Os atores estão bem nos papéis, a fotografia é bonita e a trilha sonora não fica devendo. Vale ressaltar também a breve participação do "furacão" Sofia Vergara, que com toda a sua beleza chama a atenção como a amiga da Dra. Parker, que quer participar de um ménage à trois com ela e Fioravante.

"Amante a Domicílio" não é nenhuma obra-prima, mas é um filme simpático, que vale a ida ao cinema. E ainda por cima tem apenas uma hora e meia de duração.

sexta-feira, 25 de abril de 2014

O doce sabor da rebeldia


Ontem eu assisti "Divergente", adaptação para o cinema do livro de mesmo nome escrito por Veronica Roth. São três no total: Divergente, Insurgente e Convergente, todos já lançados. Qualquer semelhança com "Jogos Vorazes" não é mera coincidência. Fui meio desconfiado, achando que seria uma cópia barata, mas me surpreendi positivamente. É um filme muito legal!

A história se passa numa futurística Chicago. Depois da guerra, a população se dividiu em 5 diferentes facções, que procuram conviver em harmonia. São elas: a Abnegação, a Amizade, a Audácia, a Franqueza e a Erudição, cada uma representando um valor diferente e com o seu papel na sociedade.

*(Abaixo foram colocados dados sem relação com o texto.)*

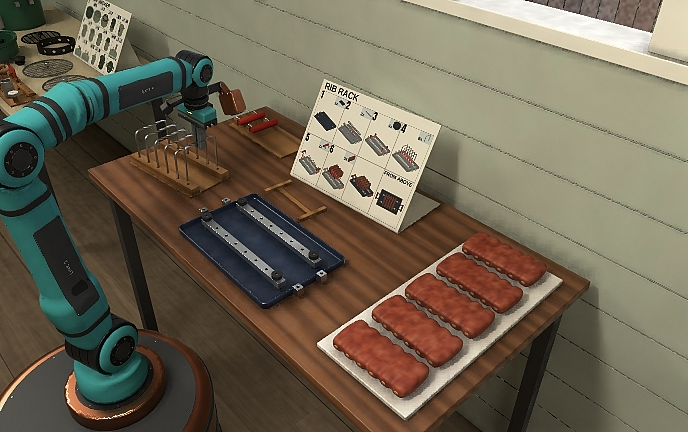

Quando a adolescente Beatrice (Shailene Woodley) completa 16 anos ela tem que escolher uma para morar.. Apesar da família viver na Abnegação, ela surpreende a todos e até a si mesma quando decide pela facção dos destemidos (a Audácia). Ao entrar nela, torna-se Tris e começa a enfrentar uma jornada para afastar seus medos e descobrir quem é de verdade. Além disso, ela conhece Four (Theo James), um dos líderes da facção.

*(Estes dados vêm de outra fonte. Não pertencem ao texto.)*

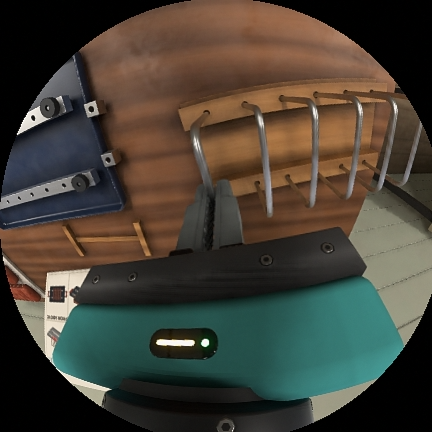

O que poucos sabem é que Tris é uma divergente, uma espécie de mente avançada capaz de se dar bem em mais de uma facção. Só que as pessoas deste tipo são consideradas um perigo à sociedade pelos membros da Erudição, que armam uma espécie de motim para tomar o poder. A maioria dos conflitos vai surgir daí - ela tentando manter seu segredo, ao mesmo tempo em que precisa combater a ameaça dos eruditos com a ajuda de Four (outro divergente), por quem se apaixona.

 

Entre as coisas que me irritaram no longa-metragem, por exemplo, está o fato dos jovens terem que escolher um dos clãs para viver, uma referência clara à Harry Potter, quando os protagonistas precisam descobrir se vão pra Grifinória, Sonserina, etc. Outra coisa que copiaram foi quando Four é dominado pelo clã da Erudição e passa a agir contra Tris. Quem leu "Esperança", terceira parte da trilogia Jogos Vorazes, sabe que eles também fazem uma lavagem cerebral no Peeta.

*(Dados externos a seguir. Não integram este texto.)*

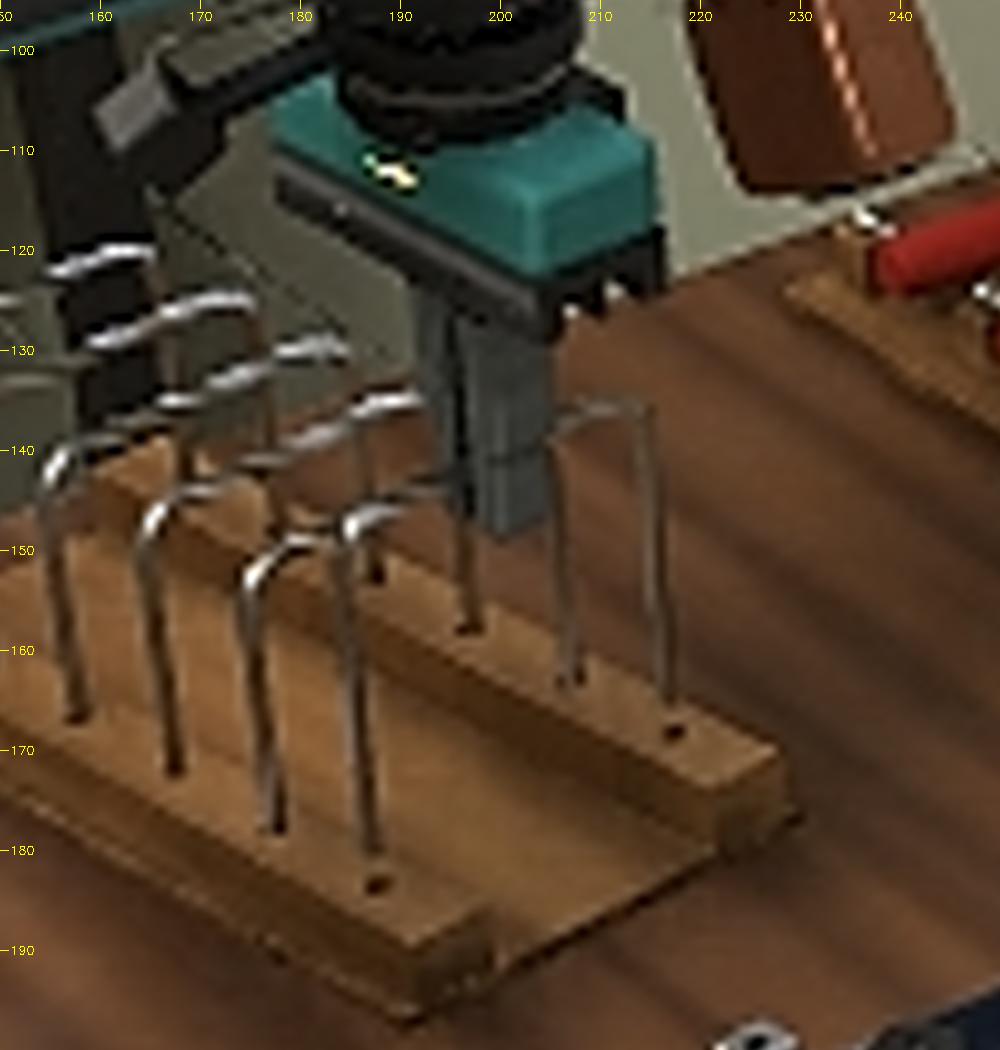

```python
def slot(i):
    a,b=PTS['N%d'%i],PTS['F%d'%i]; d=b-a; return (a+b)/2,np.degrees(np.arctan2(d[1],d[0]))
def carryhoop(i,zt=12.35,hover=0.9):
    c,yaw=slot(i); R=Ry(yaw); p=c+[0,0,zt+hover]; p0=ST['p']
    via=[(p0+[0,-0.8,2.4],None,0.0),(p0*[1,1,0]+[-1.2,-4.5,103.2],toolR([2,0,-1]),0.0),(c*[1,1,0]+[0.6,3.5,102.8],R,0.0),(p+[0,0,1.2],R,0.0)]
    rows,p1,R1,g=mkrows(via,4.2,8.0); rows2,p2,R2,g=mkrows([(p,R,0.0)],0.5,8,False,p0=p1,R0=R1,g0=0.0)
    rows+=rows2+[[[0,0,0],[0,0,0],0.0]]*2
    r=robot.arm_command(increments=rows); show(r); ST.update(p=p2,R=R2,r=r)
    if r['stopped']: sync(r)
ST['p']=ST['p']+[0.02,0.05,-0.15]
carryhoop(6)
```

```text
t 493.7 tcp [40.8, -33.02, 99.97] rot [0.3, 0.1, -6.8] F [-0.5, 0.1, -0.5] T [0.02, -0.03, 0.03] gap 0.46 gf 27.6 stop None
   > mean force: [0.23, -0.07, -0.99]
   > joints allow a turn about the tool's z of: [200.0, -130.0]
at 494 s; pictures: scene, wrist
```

A protagonista Shailene Woodley, apesar de bonita e talentosa, não tem a força dramática de Jennifer Lawrence (a Katniss de Jogos Vorazes), na minha opinião. Uma boa surpresa no elenco é a atriz Kate Winslet como a vilã Jeanine Matthews, que dá um ar mais adulto à produção.

Mas tirando essas coisinhas, "Divergente" é uma ótima diversão. Acho até que vou começar a ler os livros, geralmente bem melhores que os filmes. Ah, e reparem no ator Ansel Elgort, que interpreta o irmão de Tris. Ele e Shailene Woodley serão os protagonistas de "A Culpa é das Estrelas", outro filme que promete em 2014!